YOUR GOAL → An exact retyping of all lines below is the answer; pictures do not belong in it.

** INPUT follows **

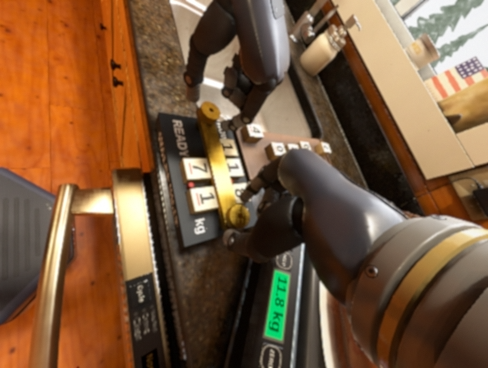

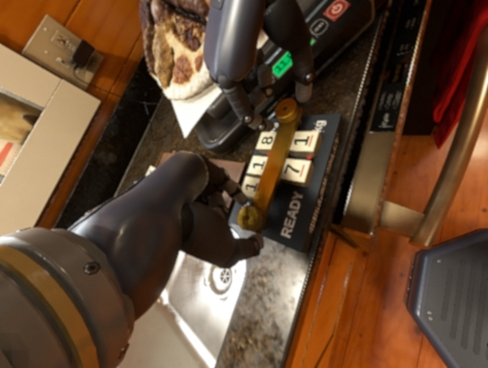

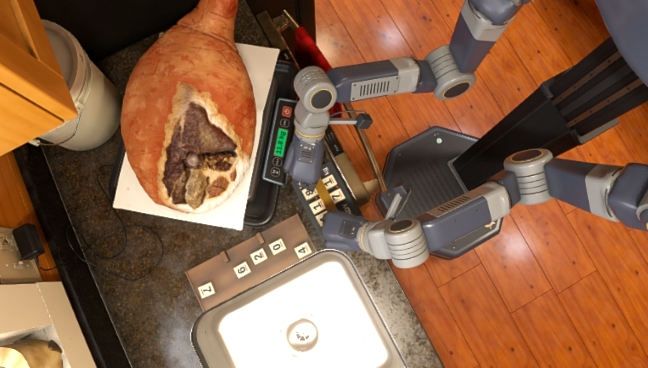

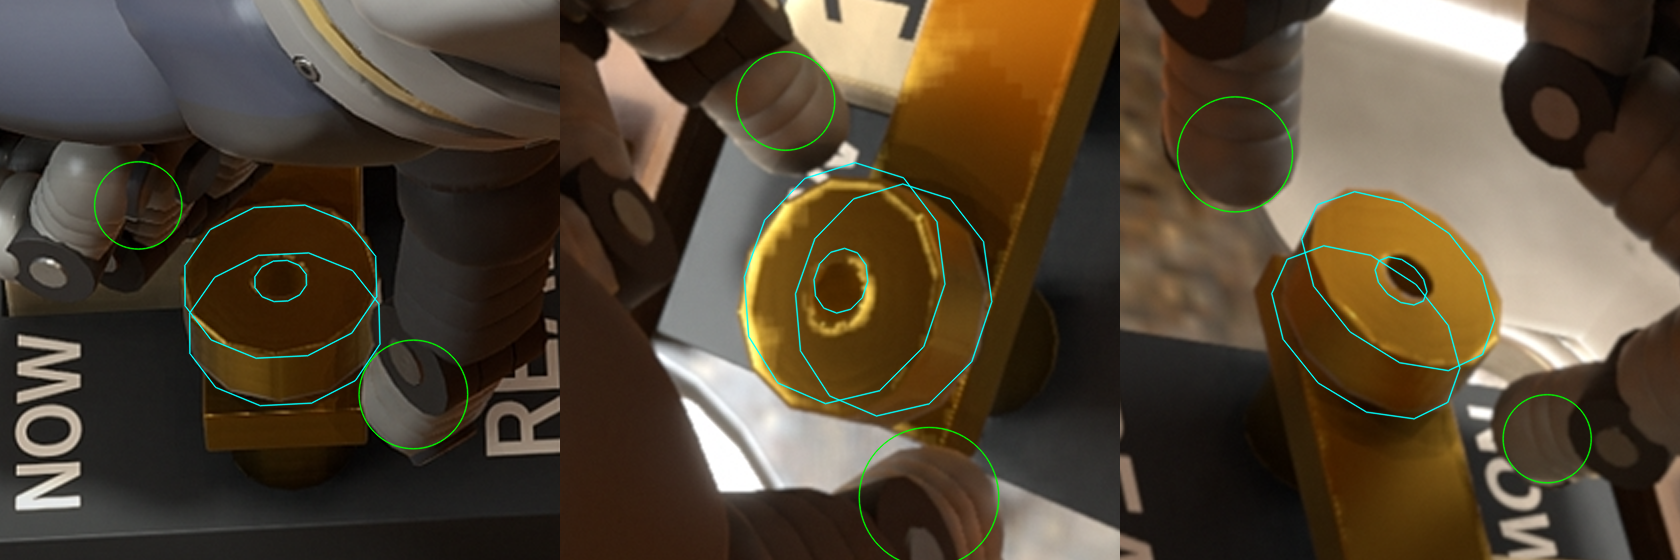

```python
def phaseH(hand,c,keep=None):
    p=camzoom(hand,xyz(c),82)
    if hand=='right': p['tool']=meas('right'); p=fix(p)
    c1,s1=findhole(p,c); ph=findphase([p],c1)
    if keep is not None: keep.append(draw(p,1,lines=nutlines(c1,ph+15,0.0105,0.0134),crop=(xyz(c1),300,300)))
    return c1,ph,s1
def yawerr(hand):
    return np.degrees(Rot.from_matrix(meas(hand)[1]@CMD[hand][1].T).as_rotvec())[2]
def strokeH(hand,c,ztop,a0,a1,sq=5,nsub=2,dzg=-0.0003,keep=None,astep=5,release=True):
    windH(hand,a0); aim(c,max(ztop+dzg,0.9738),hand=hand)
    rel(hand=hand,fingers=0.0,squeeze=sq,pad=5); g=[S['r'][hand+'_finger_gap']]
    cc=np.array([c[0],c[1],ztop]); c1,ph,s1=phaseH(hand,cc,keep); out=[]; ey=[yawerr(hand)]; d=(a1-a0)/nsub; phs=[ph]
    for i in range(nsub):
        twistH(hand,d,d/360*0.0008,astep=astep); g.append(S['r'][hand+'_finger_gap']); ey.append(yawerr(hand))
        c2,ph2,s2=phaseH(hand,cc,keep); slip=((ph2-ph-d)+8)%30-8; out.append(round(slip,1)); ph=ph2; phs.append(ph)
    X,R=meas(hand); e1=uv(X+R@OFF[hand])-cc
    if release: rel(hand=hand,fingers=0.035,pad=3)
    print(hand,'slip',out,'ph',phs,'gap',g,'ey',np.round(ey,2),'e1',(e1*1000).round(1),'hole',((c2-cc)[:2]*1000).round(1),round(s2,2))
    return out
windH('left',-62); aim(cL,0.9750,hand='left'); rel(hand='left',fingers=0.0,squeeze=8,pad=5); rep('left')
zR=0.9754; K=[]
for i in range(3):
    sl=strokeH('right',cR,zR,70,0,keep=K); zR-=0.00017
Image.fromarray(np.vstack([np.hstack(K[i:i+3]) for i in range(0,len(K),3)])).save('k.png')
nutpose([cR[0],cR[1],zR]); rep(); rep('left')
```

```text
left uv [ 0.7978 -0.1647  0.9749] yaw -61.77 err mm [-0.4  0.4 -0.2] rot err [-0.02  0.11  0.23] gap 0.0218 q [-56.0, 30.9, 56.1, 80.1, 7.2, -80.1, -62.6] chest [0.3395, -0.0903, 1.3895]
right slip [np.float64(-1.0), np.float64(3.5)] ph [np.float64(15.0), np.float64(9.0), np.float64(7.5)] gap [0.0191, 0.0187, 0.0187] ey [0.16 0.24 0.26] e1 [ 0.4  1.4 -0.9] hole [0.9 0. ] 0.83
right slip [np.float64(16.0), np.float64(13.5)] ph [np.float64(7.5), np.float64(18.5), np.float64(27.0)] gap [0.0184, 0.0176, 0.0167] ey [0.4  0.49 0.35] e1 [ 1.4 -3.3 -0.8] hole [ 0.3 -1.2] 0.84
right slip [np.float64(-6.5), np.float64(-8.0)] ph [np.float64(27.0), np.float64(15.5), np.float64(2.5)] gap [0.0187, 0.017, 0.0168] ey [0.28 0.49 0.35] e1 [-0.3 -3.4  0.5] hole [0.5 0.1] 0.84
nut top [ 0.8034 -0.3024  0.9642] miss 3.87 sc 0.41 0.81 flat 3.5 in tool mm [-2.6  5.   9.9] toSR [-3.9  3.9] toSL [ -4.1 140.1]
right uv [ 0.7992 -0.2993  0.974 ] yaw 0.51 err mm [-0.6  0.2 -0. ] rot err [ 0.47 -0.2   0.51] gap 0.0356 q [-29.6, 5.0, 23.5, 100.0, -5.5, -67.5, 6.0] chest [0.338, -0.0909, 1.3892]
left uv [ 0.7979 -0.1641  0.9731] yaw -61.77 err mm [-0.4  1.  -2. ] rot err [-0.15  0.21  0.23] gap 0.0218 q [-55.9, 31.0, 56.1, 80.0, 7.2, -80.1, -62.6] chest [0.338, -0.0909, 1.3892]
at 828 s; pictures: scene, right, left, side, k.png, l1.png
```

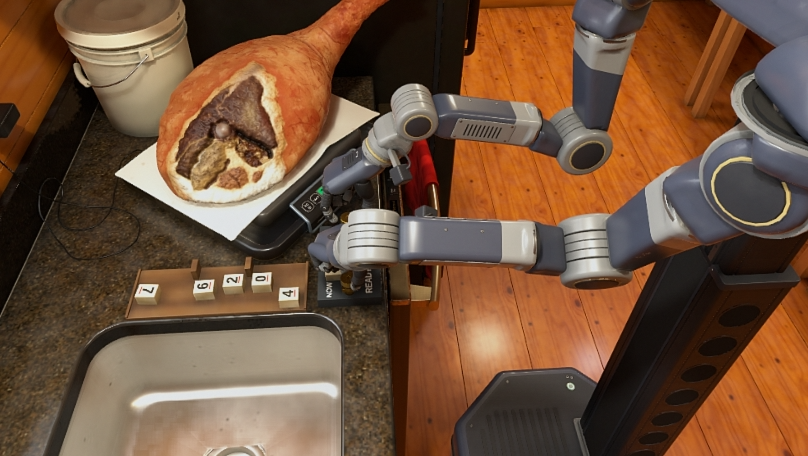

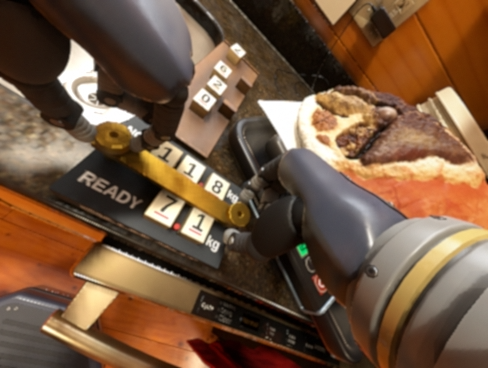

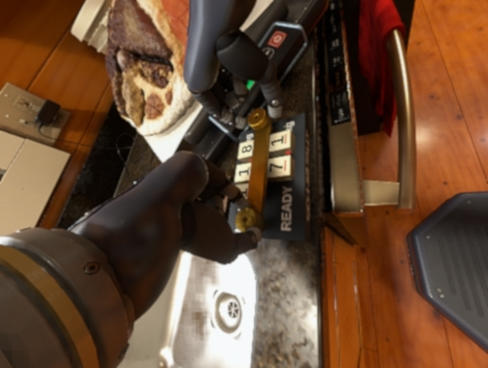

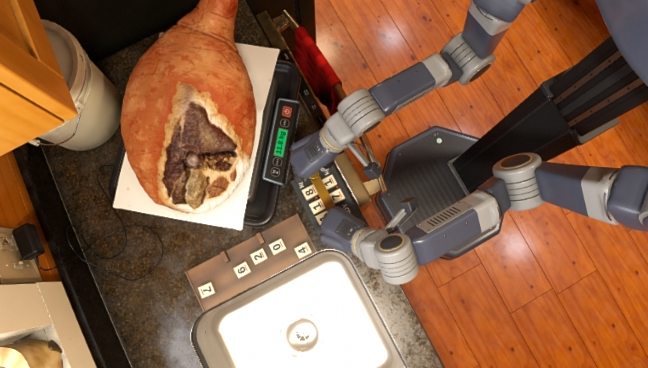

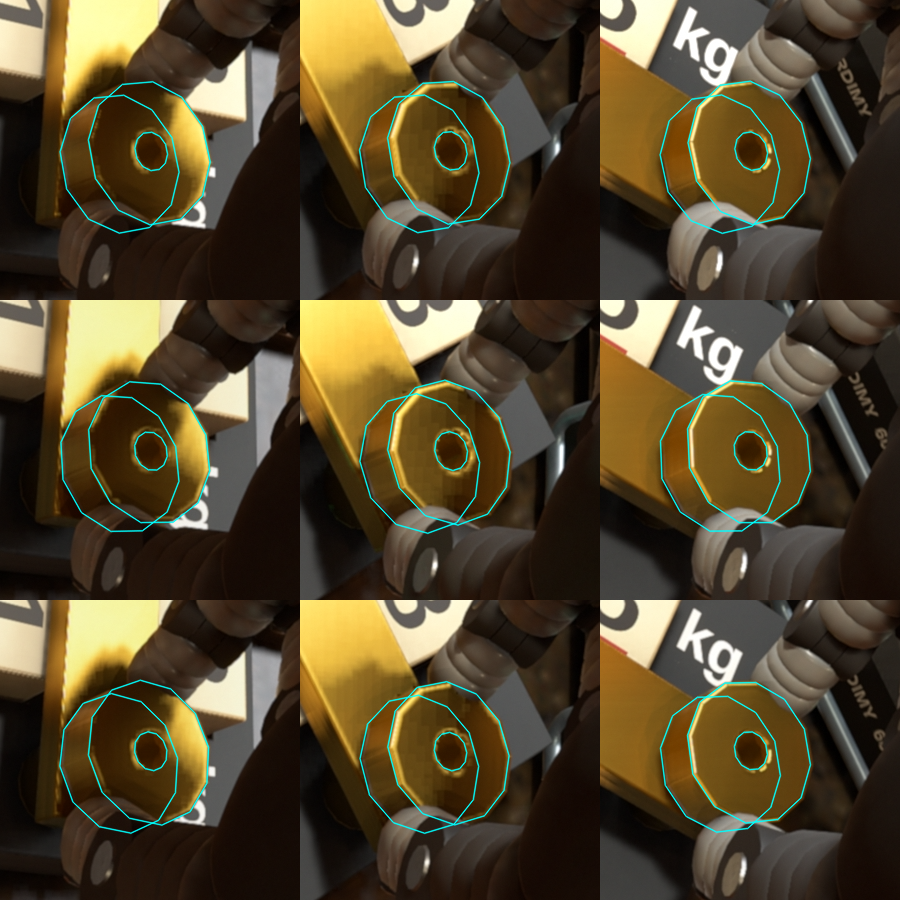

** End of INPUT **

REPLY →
```python
def phaseH(hand,c,keep=None):
    p=camzoom(hand,xyz(c),82)
    if hand=='right': p['tool']=meas('right'); p=fix(p)
    c1,s1=findhole(p,c); ph=findphase([p],c1)
    if keep is not None: keep.append(draw(p,1,lines=nutlines(c1,ph+15,0.0105,0.0134),crop=(xyz(c1),300,300)))
    return c1,ph,s1
def yawerr(hand):
    return np.degrees(Rot.from_matrix(meas(hand)[1]@CMD[hand][1].T).as_rotvec())[2]
def strokeH(hand,c,ztop,a0,a1,sq=5,nsub=2,dzg=-0.0003,keep=None,astep=5,release=True):
    windH(hand,a0); aim(c,max(ztop+dzg,0.9738),hand=hand)
    rel(hand=hand,fingers=0.0,squeeze=sq,pad=5); g=[S['r'][hand+'_finger_gap']]
    cc=np.array([c[0],c[1],ztop]); c1,ph,s1=phaseH(hand,cc,keep); out=[]; ey=[yawerr(hand)]; d=(a1-a0)/nsub; phs=[ph]
    for i in range(nsub):
        twistH(hand,d,d/360*0.0008,astep=astep); g.append(S['r'][hand+'_finger_gap']); ey.append(yawerr(hand))
        c2,ph2,s2=phaseH(hand,cc,keep); slip=((ph2-ph-d)+8)%30-8; out.append(round(slip,1)); ph=ph2; phs.append(ph)
    X,R=meas(hand); e1=uv(X+R@OFF[hand])-cc
    if release: rel(hand=hand,fingers=0.035,pad=3)
    print(hand,'slip',out,'ph',phs,'gap',g,'ey',np.round(ey,2),'e1',(e1*1000).round(1),'hole',((c2-cc)[:2]*1000).round(1),round(s2,2))
    return out
windH('left',-62); aim(cL,0.9750,hand='left'); rel(hand='left',fingers=0.0,squeeze=8,pad=5); rep('left')
zR=0.9754; K=[]
for i in range(3):
    sl=strokeH('right',cR,zR,70,0,keep=K); zR-=0.00017
Image.fromarray(np.vstack([np.hstack(K[i:i+3]) for i in range(0,len(K),3)])).save('k.png')
nutpose([cR[0],cR[1],zR]); rep(); rep('left')
```

```text
left uv [ 0.7978 -0.1647  0.9749] yaw -61.77 err mm [-0.4  0.4 -0.2] rot err [-0.02  0.11  0.23] gap 0.0218 q [-56.0, 30.9, 56.1, 80.1, 7.2, -80.1, -62.6] chest [0.3395, -0.0903, 1.3895]
right slip [np.float64(-1.0), np.float64(3.5)] ph [np.float64(15.0), np.float64(9.0), np.float64(7.5)] gap [0.0191, 0.0187, 0.0187] ey [0.16 0.24 0.26] e1 [ 0.4  1.4 -0.9] hole [0.9 0. ] 0.83
right slip [np.float64(16.0), np.float64(13.5)] ph [np.float64(7.5), np.float64(18.5), np.float64(27.0)] gap [0.0184, 0.0176, 0.0167] ey [0.4  0.49 0.35] e1 [ 1.4 -3.3 -0.8] hole [ 0.3 -1.2] 0.84
right slip [np.float64(-6.5), np.float64(-8.0)] ph [np.float64(27.0), np.float64(15.5), np.float64(2.5)] gap [0.0187, 0.017, 0.0168] ey [0.28 0.49 0.35] e1 [-0.3 -3.4  0.5] hole [0.5 0.1] 0.84
nut top [ 0.8034 -0.3024  0.9642] miss 3.87 sc 0.41 0.81 flat 3.5 in tool mm [-2.6  5.   9.9] toSR [-3.9  3.9] toSL [ -4.1 140.1]
right uv [ 0.7992 -0.2993  0.974 ] yaw 0.51 err mm [-0.6  0.2 -0. ] rot err [ 0.47 -0.2   0.51] gap 0.0356 q [-29.6, 5.0, 23.5, 100.0, -5.5, -67.5, 6.0] chest [0.338, -0.0909, 1.3892]
left uv [ 0.7979 -0.1641  0.9731] yaw -61.77 err mm [-0.4  1.  -2. ] rot err [-0.15  0.21  0.23] gap 0.0218 q [-55.9, 31.0, 56.1, 80.0, 7.2, -80.1, -62.6] chest [0.338, -0.0909, 1.3892]
at 828 s; pictures: scene, right, left, side, k.png, l1.png
```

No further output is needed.